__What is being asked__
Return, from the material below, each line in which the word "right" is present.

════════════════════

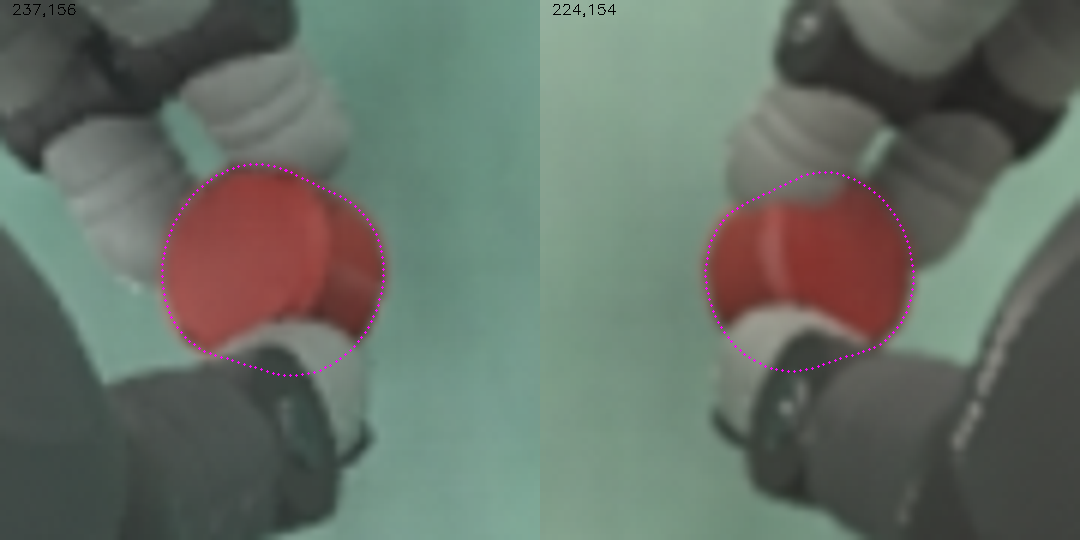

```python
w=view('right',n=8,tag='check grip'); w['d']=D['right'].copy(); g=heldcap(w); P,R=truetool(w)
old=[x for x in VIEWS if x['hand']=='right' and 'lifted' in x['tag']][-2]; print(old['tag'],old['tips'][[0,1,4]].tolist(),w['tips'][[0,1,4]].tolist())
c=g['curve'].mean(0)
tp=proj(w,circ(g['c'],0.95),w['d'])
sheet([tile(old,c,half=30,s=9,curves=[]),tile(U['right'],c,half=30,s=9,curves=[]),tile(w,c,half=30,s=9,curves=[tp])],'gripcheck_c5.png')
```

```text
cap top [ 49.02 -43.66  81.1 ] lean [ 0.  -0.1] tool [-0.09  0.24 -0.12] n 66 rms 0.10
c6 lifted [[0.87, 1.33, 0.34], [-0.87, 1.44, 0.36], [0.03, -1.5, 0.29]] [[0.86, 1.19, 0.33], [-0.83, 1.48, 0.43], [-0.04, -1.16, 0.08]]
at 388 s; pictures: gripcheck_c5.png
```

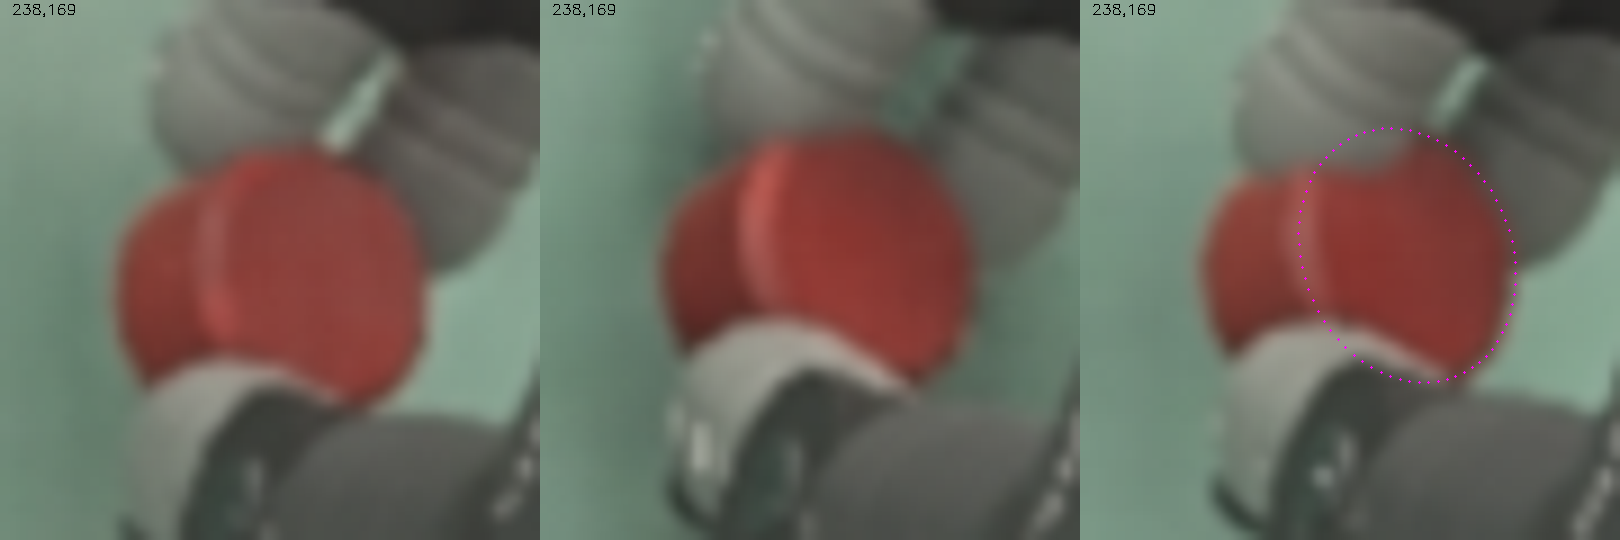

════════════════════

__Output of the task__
w=view('right',n=8,tag='check grip'); w['d']=D['right'].copy(); g=heldcap(w); P,R=truetool(w)
old=[x for x in VIEWS if x['hand']=='right' and 'lifted' in x['tag']][-2]; print(old['tag'],old['tips'][[0,1,4]].tolist(),w['tips'][[0,1,4]].tolist())
sheet([tile(old,c,half=30,s=9,curves=[]),tile(U['right'],c,half=30,s=9,curves=[]),tile(w,c,half=30,s=9,curves=[tp])],'gripcheck_c5.png')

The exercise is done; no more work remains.